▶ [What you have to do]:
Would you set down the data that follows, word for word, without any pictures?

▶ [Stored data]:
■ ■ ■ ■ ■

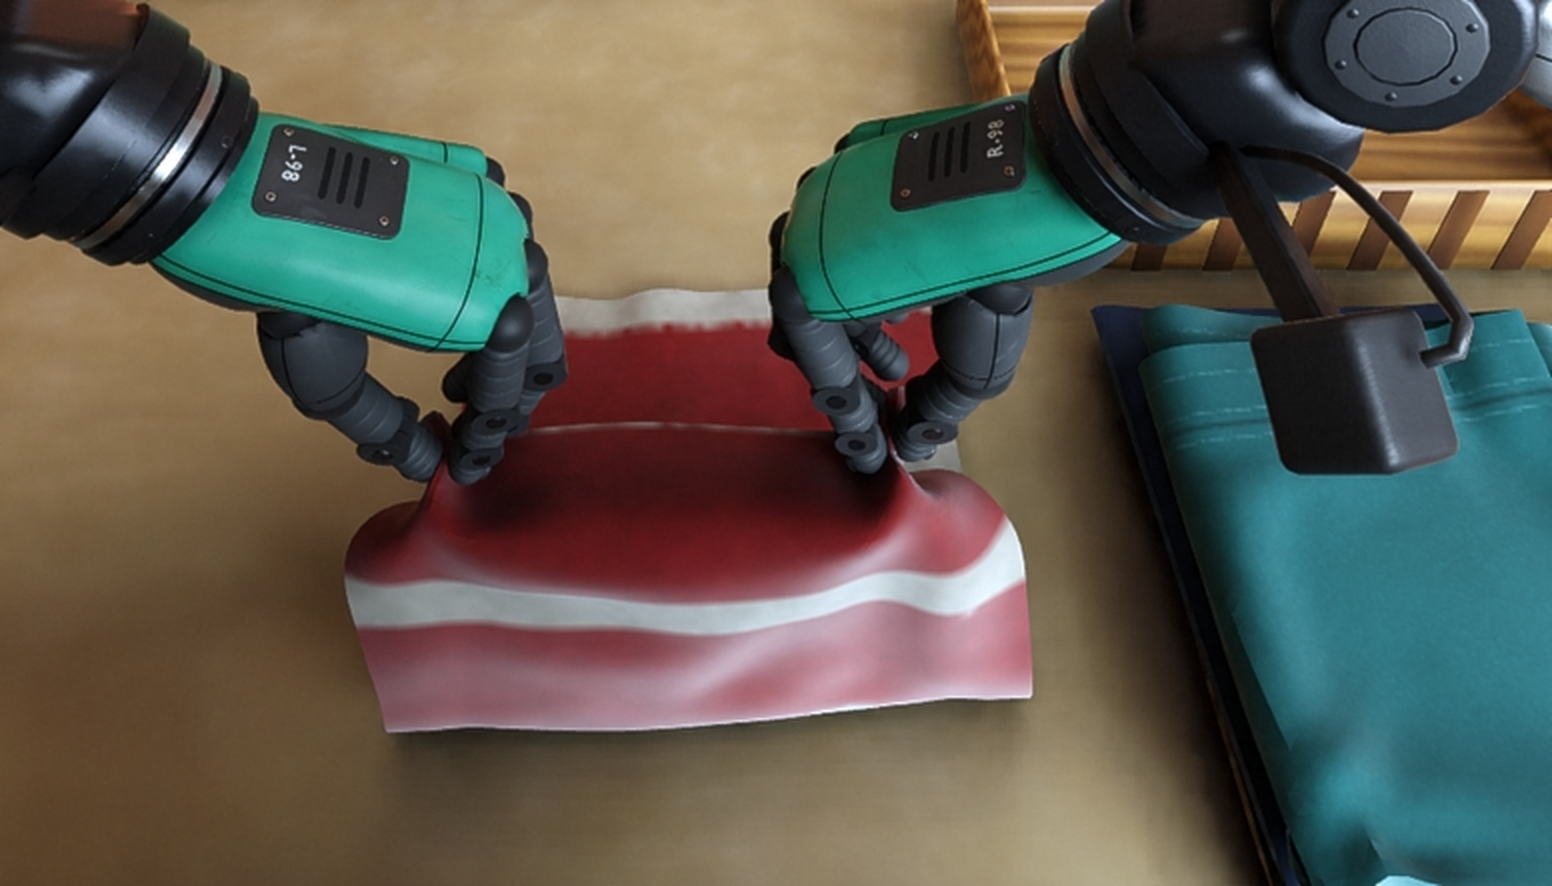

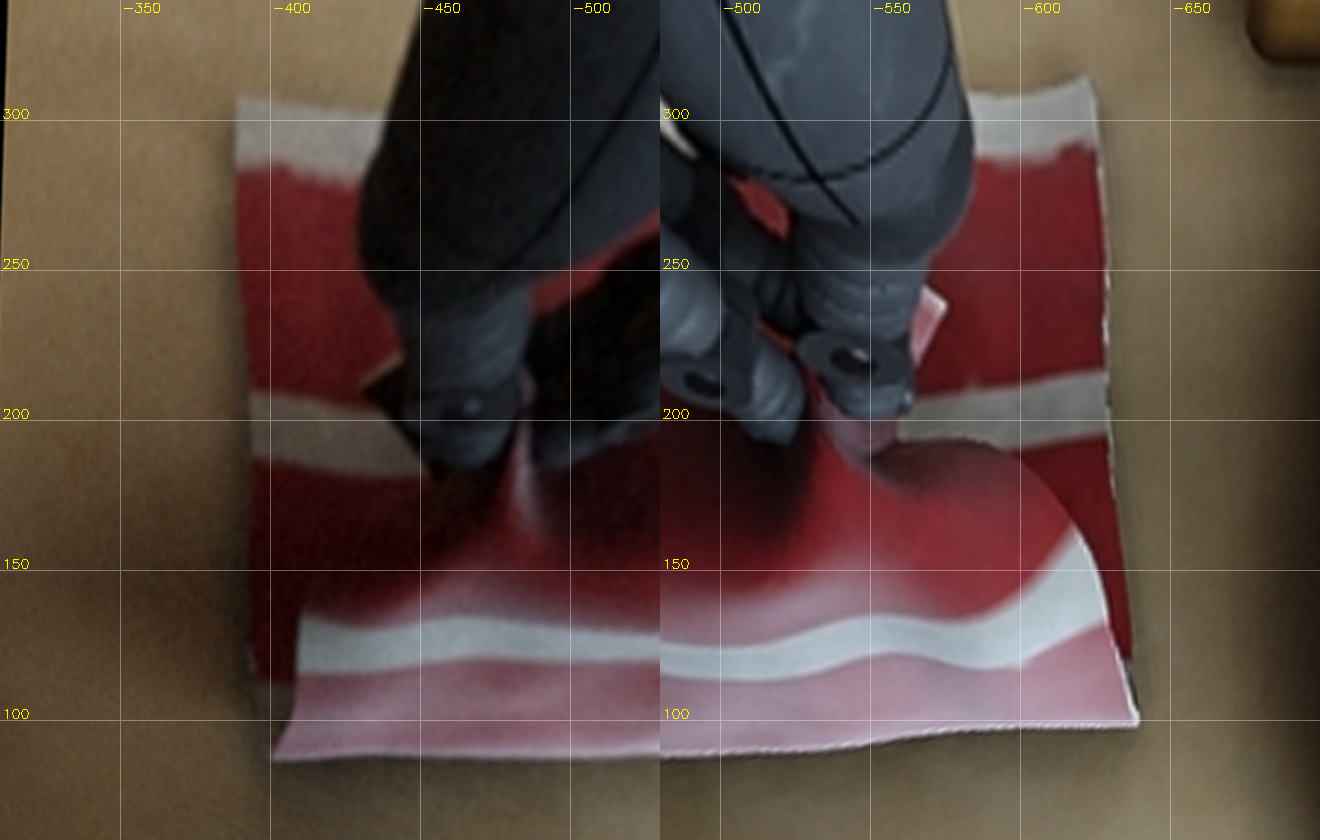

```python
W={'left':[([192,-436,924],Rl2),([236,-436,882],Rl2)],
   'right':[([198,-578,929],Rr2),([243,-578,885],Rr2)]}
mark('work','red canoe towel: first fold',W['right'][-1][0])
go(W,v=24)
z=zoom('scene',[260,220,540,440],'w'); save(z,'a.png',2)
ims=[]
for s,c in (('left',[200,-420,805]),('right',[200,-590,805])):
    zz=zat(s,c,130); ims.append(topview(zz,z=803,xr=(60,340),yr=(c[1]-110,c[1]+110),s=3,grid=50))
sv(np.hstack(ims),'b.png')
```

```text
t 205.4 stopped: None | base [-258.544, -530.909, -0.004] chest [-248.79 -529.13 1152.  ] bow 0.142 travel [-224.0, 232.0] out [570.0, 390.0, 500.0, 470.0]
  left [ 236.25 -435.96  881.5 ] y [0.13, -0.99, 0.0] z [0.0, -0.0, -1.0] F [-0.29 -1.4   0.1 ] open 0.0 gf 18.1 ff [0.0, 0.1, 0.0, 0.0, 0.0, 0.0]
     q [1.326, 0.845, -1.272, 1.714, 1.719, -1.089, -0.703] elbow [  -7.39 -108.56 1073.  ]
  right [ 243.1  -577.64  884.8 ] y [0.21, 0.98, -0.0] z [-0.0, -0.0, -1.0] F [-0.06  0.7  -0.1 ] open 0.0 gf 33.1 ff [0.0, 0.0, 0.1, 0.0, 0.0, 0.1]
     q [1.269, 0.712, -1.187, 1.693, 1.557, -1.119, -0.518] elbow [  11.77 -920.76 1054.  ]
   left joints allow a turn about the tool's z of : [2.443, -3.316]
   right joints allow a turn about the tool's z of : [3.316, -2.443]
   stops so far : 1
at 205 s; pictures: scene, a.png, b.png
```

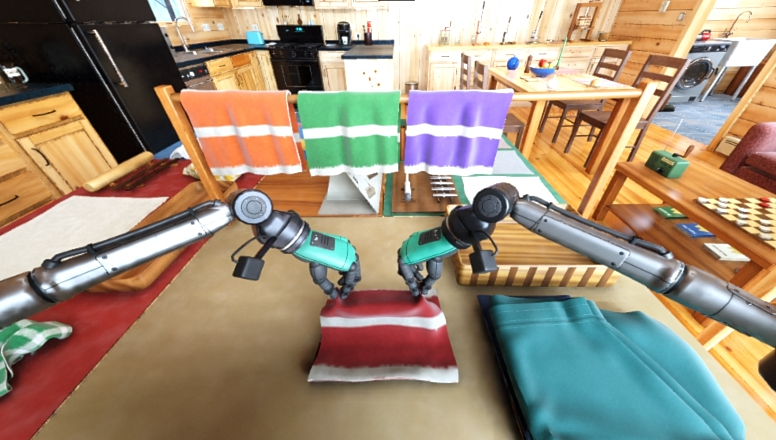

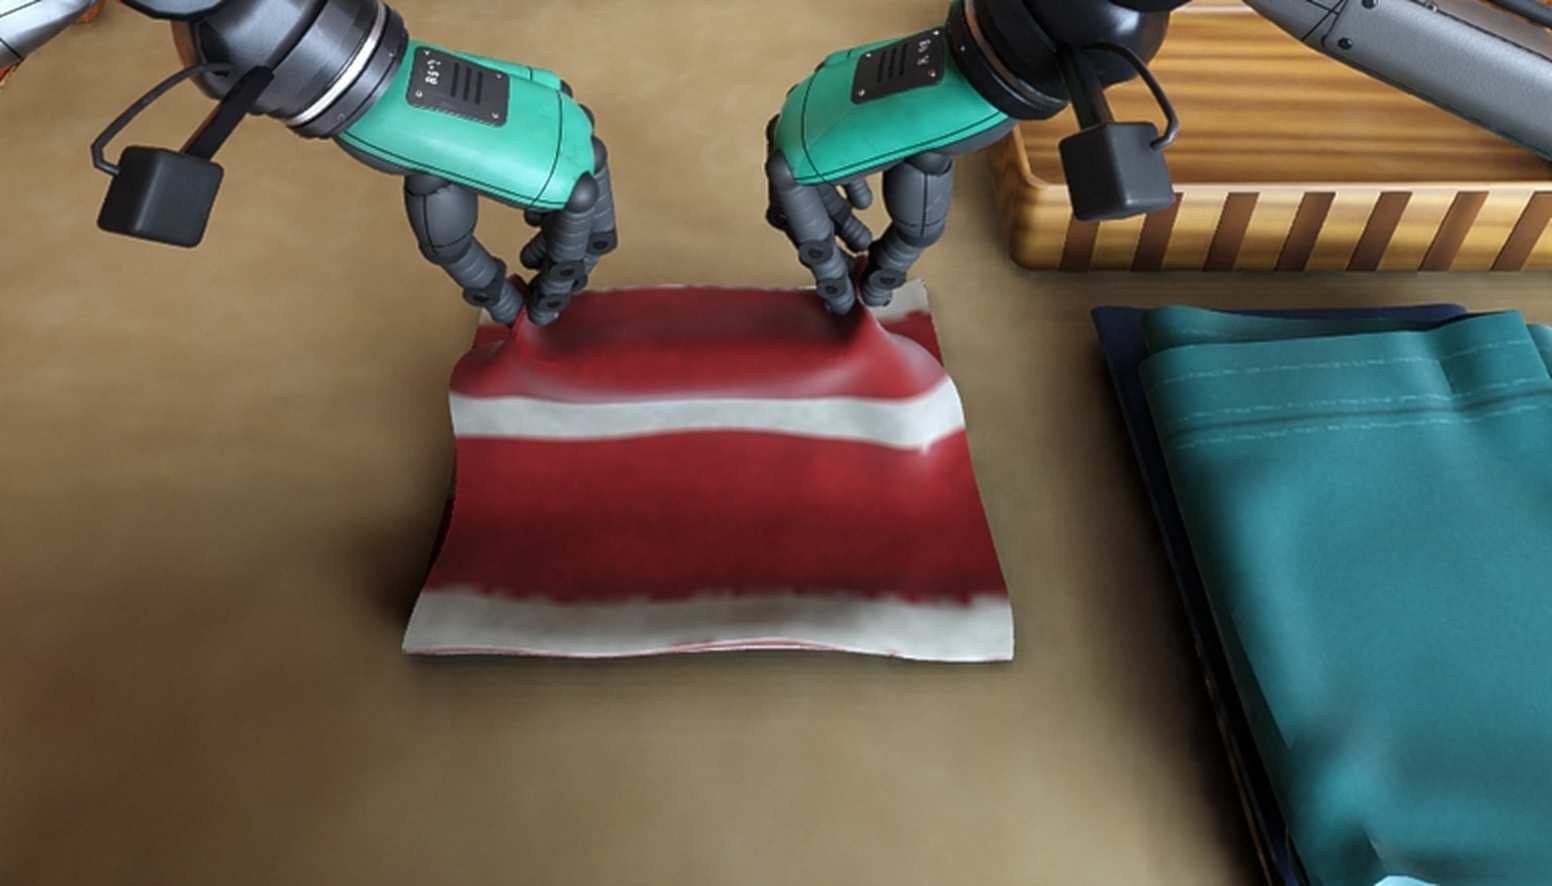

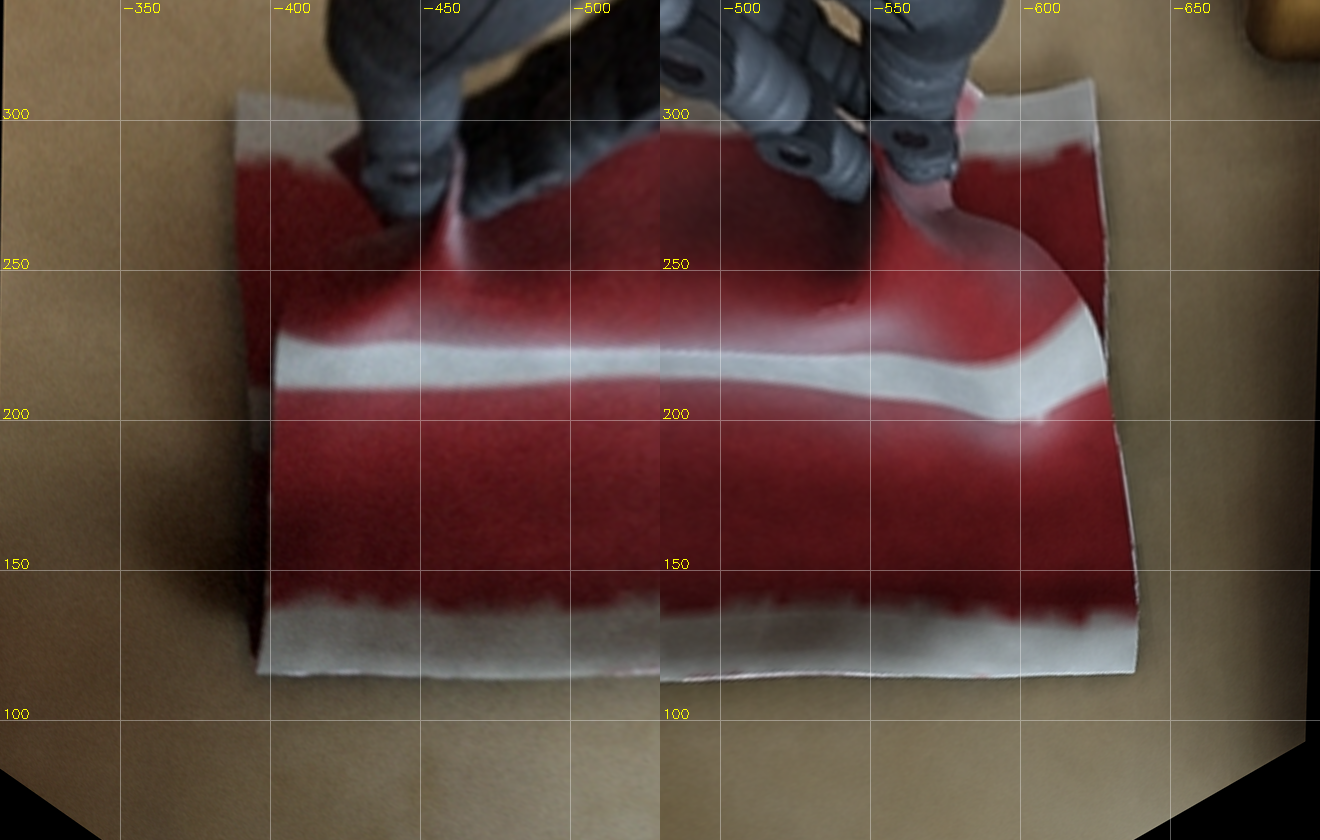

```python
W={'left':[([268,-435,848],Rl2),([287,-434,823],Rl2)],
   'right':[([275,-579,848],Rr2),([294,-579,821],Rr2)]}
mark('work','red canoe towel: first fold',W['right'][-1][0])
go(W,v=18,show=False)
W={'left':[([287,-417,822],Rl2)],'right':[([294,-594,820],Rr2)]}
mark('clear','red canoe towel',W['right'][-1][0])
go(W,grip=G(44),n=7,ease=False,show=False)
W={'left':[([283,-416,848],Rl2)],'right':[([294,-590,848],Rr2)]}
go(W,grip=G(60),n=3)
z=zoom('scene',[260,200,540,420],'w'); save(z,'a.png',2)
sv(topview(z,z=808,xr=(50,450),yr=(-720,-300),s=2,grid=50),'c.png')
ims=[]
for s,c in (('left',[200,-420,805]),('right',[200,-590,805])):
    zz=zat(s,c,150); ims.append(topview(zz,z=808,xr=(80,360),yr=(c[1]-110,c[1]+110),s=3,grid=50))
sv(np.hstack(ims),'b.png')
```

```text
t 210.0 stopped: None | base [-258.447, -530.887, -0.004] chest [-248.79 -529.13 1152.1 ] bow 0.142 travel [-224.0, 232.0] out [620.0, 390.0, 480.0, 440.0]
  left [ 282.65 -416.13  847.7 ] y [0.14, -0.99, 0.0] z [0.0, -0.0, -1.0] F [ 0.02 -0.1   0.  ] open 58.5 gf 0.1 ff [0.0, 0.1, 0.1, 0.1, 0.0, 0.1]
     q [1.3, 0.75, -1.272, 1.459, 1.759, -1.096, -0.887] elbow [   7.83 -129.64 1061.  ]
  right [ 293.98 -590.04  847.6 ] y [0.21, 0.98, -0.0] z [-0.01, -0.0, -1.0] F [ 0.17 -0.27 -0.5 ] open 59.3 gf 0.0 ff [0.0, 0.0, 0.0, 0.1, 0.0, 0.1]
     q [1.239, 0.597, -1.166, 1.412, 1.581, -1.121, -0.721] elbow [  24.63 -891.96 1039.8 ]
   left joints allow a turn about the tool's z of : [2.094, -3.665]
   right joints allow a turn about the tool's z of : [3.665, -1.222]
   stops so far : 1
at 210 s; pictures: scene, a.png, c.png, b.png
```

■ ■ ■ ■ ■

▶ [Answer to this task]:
```python
W={'left':[([192,-436,924],Rl2),([236,-436,882],Rl2)],
   'right':[([198,-578,929],Rr2),([243,-578,885],Rr2)]}
mark('work','red canoe towel: first fold',W['right'][-1][0])
go(W,v=24)
z=zoom('scene',[260,220,540,440],'w'); save(z,'a.png',2)
ims=[]
for s,c in (('left',[200,-420,805]),('right',[200,-590,805])):
    zz=zat(s,c,130); ims.append(topview(zz,z=803,xr=(60,340),yr=(c[1]-110,c[1]+110),s=3,grid=50))
sv(np.hstack(ims),'b.png')
```

```text
t 205.4 stopped: None | base [-258.544, -530.909, -0.004] chest [-248.79 -529.13 1152.  ] bow 0.142 travel [-224.0, 232.0] out [570.0, 390.0, 500.0, 470.0]
  left [ 236.25 -435.96  881.5 ] y [0.13, -0.99, 0.0] z [0.0, -0.0, -1.0] F [-0.29 -1.4   0.1 ] open 0.0 gf 18.1 ff [0.0, 0.1, 0.0, 0.0, 0.0, 0.0]
     q [1.326, 0.845, -1.272, 1.714, 1.719, -1.089, -0.703] elbow [  -7.39 -108.56 1073.  ]
  right [ 243.1  -577.64  884.8 ] y [0.21, 0.98, -0.0] z [-0.0, -0.0, -1.0] F [-0.06  0.7  -0.1 ] open 0.0 gf 33.1 ff [0.0, 0.0, 0.1, 0.0, 0.0, 0.1]
     q [1.269, 0.712, -1.187, 1.693, 1.557, -1.119, -0.518] elbow [  11.77 -920.76 1054.  ]
   left joints allow a turn about the tool's z of : [2.443, -3.316]
   right joints allow a turn about the tool's z of : [3.316, -2.443]
   stops so far : 1
at 205 s; pictures: scene, a.png, b.png
```




```python
W={'left':[([268,-435,848],Rl2),([287,-434,823],Rl2)],
   'right':[([275,-579,848],Rr2),([294,-579,821],Rr2)]}
mark('work','red canoe towel: first fold',W['right'][-1][0])
go(W,v=18,show=False)
W={'left':[([287,-417,822],Rl2)],'right':[([294,-594,820],Rr2)]}
mark('clear','red canoe towel',W['right'][-1][0])
go(W,grip=G(44),n=7,ease=False,show=False)
W={'left':[([283,-416,848],Rl2)],'right':[([294,-590,848],Rr2)]}
go(W,grip=G(60),n=3)
z=zoom('scene',[260,200,540,420],'w'); save(z,'a.png',2)
sv(topview(z,z=808,xr=(50,450),yr=(-720,-300),s=2,grid=50),'c.png')
ims=[]
for s,c in (('left',[200,-420,805]),('right',[200,-590,805])):
    zz=zat(s,c,150); ims.append(topview(zz,z=808,xr=(80,360),yr=(c[1]-110,c[1]+110),s=3,grid=50))
sv(np.hstack(ims),'b.png')
```

```text
t 210.0 stopped: None | base [-258.447, -530.887, -0.004] chest [-248.79 -529.13 1152.1 ] bow 0.142 travel [-224.0, 232.0] out [620.0, 390.0, 480.0, 440.0]
  left [ 282.65 -416.13  847.7 ] y [0.14, -0.99, 0.0] z [0.0, -0.0, -1.0] F [ 0.02 -0.1   0.  ] open 58.5 gf 0.1 ff [0.0, 0.1, 0.1, 0.1, 0.0, 0.1]
     q [1.3, 0.75, -1.272, 1.459, 1.759, -1.096, -0.887] elbow [   7.83 -129.64 1061.  ]
  right [ 293.98 -590.04  847.6 ] y [0.21, 0.98, -0.0] z [-0.01, -0.0, -1.0] F [ 0.17 -0.27 -0.5 ] open 59.3 gf 0.0 ff [0.0, 0.0, 0.0, 0.1, 0.0, 0.1]
     q [1.239, 0.597, -1.166, 1.412, 1.581, -1.121, -0.721] elbow [  24.63 -891.96 1039.8 ]
   left joints allow a turn about the tool's z of : [2.094, -3.665]
   right joints allow a turn about the tool's z of : [3.665, -1.222]
   stops so far : 1
at 210 s; pictures: scene, a.png, c.png, b.png
```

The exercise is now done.